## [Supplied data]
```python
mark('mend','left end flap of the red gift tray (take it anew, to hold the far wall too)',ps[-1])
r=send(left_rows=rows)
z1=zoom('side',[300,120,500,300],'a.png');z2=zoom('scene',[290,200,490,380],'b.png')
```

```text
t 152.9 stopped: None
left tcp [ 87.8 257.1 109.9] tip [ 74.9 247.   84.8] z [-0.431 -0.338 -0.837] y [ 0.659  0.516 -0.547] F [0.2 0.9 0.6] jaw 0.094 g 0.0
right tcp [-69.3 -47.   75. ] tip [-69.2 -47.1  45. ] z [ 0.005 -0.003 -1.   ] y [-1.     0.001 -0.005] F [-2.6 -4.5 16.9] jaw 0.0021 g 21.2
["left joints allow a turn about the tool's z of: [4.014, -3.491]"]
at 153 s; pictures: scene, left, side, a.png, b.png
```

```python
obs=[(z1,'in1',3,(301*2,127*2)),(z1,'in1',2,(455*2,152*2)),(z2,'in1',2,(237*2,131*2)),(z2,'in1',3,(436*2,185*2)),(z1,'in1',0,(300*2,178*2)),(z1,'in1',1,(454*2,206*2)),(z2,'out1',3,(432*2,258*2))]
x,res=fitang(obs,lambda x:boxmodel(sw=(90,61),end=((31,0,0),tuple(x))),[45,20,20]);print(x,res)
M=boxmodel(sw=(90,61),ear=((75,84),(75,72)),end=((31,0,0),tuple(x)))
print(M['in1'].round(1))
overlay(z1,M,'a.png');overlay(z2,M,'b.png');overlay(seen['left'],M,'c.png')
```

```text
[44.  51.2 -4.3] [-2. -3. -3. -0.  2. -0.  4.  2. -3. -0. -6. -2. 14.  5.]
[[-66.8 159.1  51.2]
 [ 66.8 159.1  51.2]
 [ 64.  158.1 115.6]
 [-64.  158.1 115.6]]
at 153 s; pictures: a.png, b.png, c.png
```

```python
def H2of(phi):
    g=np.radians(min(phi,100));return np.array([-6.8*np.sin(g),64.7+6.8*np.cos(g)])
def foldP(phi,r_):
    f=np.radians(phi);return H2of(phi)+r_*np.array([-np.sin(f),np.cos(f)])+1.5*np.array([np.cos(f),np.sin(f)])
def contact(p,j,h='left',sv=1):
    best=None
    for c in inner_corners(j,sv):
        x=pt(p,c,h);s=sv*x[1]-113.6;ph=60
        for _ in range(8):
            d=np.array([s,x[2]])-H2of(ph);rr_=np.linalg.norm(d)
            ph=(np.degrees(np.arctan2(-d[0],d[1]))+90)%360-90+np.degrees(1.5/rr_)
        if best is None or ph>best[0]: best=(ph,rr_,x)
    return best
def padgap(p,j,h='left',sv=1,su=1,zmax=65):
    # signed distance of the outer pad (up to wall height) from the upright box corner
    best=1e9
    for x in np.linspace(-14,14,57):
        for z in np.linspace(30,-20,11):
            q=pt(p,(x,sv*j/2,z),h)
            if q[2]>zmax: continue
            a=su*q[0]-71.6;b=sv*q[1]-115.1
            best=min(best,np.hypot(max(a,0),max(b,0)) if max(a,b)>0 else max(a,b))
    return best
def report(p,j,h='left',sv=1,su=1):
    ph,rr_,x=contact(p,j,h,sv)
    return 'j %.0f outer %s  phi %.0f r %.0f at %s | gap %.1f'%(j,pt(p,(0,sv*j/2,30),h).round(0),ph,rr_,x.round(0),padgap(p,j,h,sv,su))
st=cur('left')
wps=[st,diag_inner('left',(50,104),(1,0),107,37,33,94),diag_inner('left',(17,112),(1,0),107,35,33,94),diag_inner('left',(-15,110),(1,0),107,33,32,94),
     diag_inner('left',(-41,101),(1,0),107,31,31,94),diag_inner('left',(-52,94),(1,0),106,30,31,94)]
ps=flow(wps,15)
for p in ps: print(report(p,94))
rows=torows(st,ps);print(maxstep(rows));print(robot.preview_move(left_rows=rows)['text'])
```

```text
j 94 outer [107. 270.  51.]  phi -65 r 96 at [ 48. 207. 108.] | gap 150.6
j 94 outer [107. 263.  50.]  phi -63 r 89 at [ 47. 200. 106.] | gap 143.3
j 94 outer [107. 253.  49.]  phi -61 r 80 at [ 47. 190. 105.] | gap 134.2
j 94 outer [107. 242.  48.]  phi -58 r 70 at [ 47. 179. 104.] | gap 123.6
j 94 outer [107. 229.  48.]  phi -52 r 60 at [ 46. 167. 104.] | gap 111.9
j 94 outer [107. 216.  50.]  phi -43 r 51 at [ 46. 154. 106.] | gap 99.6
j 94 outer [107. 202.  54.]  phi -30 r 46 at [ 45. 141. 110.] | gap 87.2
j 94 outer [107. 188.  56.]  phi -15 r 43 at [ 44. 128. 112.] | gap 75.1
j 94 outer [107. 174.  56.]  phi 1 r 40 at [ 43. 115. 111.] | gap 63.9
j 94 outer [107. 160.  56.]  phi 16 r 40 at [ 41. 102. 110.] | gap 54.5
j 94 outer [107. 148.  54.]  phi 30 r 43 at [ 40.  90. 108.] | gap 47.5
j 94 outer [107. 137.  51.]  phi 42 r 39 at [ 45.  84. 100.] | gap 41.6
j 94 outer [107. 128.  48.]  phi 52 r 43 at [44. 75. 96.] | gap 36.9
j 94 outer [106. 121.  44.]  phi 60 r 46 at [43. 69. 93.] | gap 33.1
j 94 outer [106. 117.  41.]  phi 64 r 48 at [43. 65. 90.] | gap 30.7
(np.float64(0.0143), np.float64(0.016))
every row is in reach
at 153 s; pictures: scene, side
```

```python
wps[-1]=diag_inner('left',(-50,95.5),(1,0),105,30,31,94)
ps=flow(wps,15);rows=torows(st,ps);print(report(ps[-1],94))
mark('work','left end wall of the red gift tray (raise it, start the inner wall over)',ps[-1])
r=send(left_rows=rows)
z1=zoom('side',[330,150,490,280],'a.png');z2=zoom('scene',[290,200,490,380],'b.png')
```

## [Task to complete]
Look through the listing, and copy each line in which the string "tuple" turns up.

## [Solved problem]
x,res=fitang(obs,lambda x:boxmodel(sw=(90,61),end=((31,0,0),tuple(x))),[45,20,20]);print(x,res)
M=boxmodel(sw=(90,61),ear=((75,84),(75,72)),end=((31,0,0),tuple(x)))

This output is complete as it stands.